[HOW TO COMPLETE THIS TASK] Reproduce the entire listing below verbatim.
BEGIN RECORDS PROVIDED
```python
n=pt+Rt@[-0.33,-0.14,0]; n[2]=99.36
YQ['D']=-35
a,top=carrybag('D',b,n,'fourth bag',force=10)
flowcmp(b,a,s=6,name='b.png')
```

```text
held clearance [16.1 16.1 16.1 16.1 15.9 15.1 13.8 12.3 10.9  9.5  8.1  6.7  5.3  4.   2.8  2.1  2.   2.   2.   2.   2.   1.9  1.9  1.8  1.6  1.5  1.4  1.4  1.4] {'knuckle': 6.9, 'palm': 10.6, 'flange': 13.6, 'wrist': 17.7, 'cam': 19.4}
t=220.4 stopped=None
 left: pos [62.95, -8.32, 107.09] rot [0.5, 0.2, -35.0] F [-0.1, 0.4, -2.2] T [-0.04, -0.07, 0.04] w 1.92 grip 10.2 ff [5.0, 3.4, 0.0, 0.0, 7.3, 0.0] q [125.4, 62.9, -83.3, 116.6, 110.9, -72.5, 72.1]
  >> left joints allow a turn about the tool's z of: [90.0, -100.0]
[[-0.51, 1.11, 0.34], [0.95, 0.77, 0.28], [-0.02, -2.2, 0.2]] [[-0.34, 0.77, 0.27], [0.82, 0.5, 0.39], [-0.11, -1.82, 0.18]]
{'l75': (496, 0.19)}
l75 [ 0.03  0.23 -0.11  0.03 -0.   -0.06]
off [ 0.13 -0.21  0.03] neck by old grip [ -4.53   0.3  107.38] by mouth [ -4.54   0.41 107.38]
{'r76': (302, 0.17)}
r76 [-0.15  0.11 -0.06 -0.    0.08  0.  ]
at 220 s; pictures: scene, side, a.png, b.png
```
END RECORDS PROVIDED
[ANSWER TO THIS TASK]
```python
n=pt+Rt@[-0.33,-0.14,0]; n[2]=99.36
YQ['D']=-35
a,top=carrybag('D',b,n,'fourth bag',force=10)
flowcmp(b,a,s=6,name='b.png')
```

```text
held clearance [16.1 16.1 16.1 16.1 15.9 15.1 13.8 12.3 10.9  9.5  8.1  6.7  5.3  4.   2.8  2.1  2.   2.   2.   2.   2.   1.9  1.9  1.8  1.6  1.5  1.4  1.4  1.4] {'knuckle': 6.9, 'palm': 10.6, 'flange': 13.6, 'wrist': 17.7, 'cam': 19.4}
t=220.4 stopped=None
 left: pos [62.95, -8.32, 107.09] rot [0.5, 0.2, -35.0] F [-0.1, 0.4, -2.2] T [-0.04, -0.07, 0.04] w 1.92 grip 10.2 ff [5.0, 3.4, 0.0, 0.0, 7.3, 0.0] q [125.4, 62.9, -83.3, 116.6, 110.9, -72.5, 72.1]
  >> left joints allow a turn about the tool's z of: [90.0, -100.0]
[[-0.51, 1.11, 0.34], [0.95, 0.77, 0.28], [-0.02, -2.2, 0.2]] [[-0.34, 0.77, 0.27], [0.82, 0.5, 0.39], [-0.11, -1.82, 0.18]]
{'l75': (496, 0.19)}
l75 [ 0.03  0.23 -0.11  0.03 -0.   -0.06]
off [ 0.13 -0.21  0.03] neck by old grip [ -4.53   0.3  107.38] by mouth [ -4.54   0.41 107.38]
{'r76': (302, 0.17)}
r76 [-0.15  0.11 -0.06 -0.    0.08  0.  ]
at 220 s; pictures: scene, side, a.png, b.png
```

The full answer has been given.